It is worth noting that some arguments regarding the taxation of feminine hygiene products seem to imply that tampons are subject to a specific type of tax. That is not correct. In no state are tampons subject to a special or unique tax, or a “tampon tax.” Rather, the question is whether feminine hygiene products are included in a state’s sales tax base. Traditionally, we don’t discus sales tax as being a tax on a specific item, as it is misleading.
Losses in Revenue
In addition to all of the arguments regarding sound sales tax policy, states should also be hesitant to exempt items such as feminine hygiene products from their sales tax base because they continue to erode the revenue productivity of these taxes. As the sales tax base gets smaller, states must raise tax rates on the remaining items to generate the same amount of revenue.
In 2016, California considered a bill to remove feminine hygiene products from its sales tax base. The California Board of Equalization estimated that California would lose $20 million in state and local revenue from this one change. New York estimated that it would lose $10 million in revenue from its feminine hygiene exemption.
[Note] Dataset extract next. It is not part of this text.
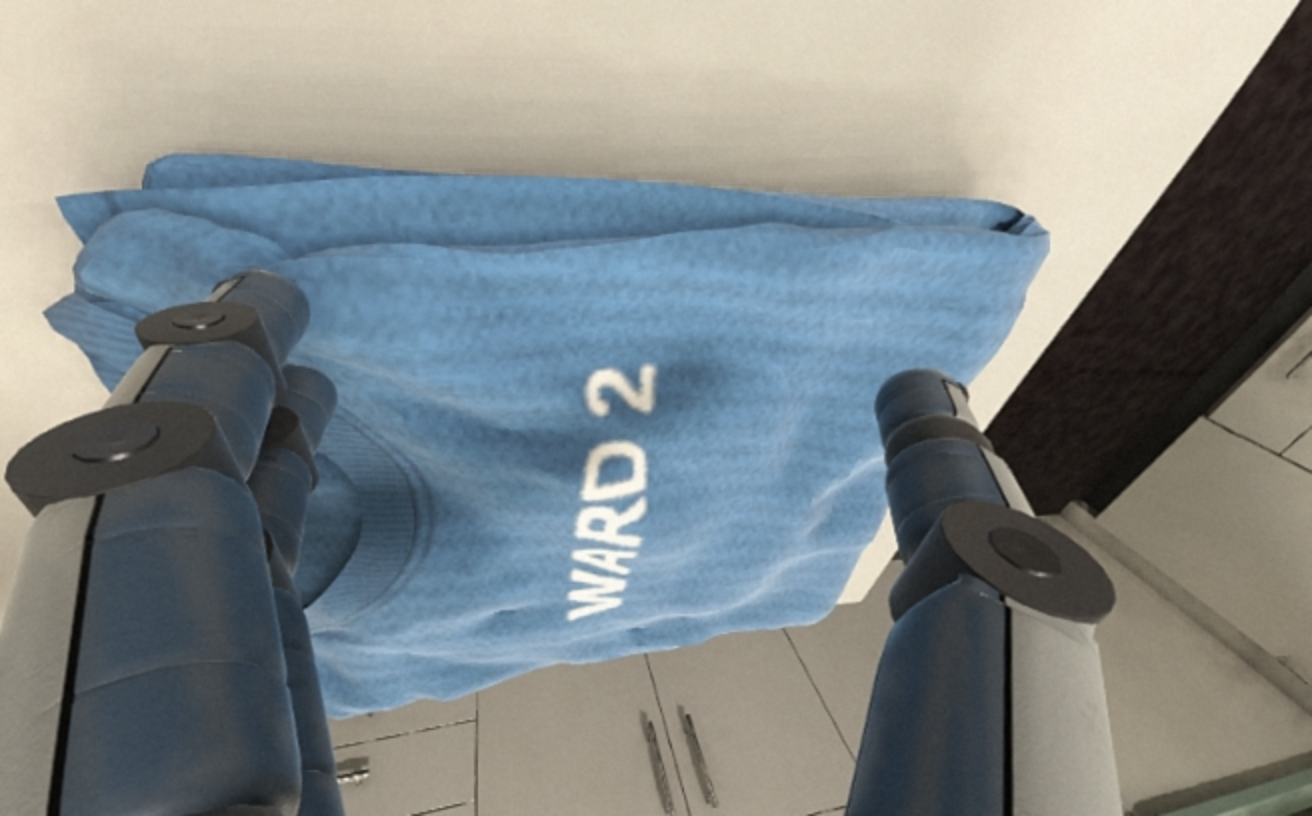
While these exemptions are a small part of California’s and New York’s total state and local revenues, the exemption of feminine hygiene products is part of a broader trend to continue to shrink the state’s sales tax base. Over time, these small changes lead to large losses of revenue.
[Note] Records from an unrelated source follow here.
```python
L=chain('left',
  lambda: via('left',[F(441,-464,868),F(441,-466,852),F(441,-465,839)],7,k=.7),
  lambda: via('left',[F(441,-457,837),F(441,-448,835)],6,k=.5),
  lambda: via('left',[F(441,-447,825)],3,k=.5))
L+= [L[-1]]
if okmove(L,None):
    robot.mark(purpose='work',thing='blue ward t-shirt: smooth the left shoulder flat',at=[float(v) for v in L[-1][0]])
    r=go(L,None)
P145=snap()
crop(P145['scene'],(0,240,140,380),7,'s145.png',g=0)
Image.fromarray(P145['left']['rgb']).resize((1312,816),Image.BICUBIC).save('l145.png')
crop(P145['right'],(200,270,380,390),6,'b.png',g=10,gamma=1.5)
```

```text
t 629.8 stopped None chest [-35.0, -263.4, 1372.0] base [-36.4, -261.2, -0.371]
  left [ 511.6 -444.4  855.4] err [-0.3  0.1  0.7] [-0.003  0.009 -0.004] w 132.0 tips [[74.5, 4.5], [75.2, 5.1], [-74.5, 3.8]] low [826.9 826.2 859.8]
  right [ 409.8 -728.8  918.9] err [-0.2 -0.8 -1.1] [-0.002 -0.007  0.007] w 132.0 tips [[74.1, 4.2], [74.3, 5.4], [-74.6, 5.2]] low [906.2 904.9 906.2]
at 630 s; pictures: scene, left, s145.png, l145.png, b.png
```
This is particularly troubling for the exact reason why proponents suggest exempting feminine hygiene products: they are necessities for some individuals. Other items that are still included in the sales tax base could be “necessities” for other individuals. Exempting one item from the sales tax base puts all the remaining items at risk of a higher rate. Unfortunately, this is the trade-off that exists within sales taxes. Moves to exempt items from the sales tax base are moves to tax the remaining goods (and sometimes services) at a higher rate.
Advocates continue to push states to remove feminine hygiene products from their state sales tax bases, calling the sales taxation a “tampon tax.” Tampons and other feminine hygiene products are not subject to a special or unique tax in any state. Currently, 12 states do not include feminine hygiene products in their sales tax base for a variety of reasons, but moves to exempt these goods from taxation violate the principles of sound sales tax policy.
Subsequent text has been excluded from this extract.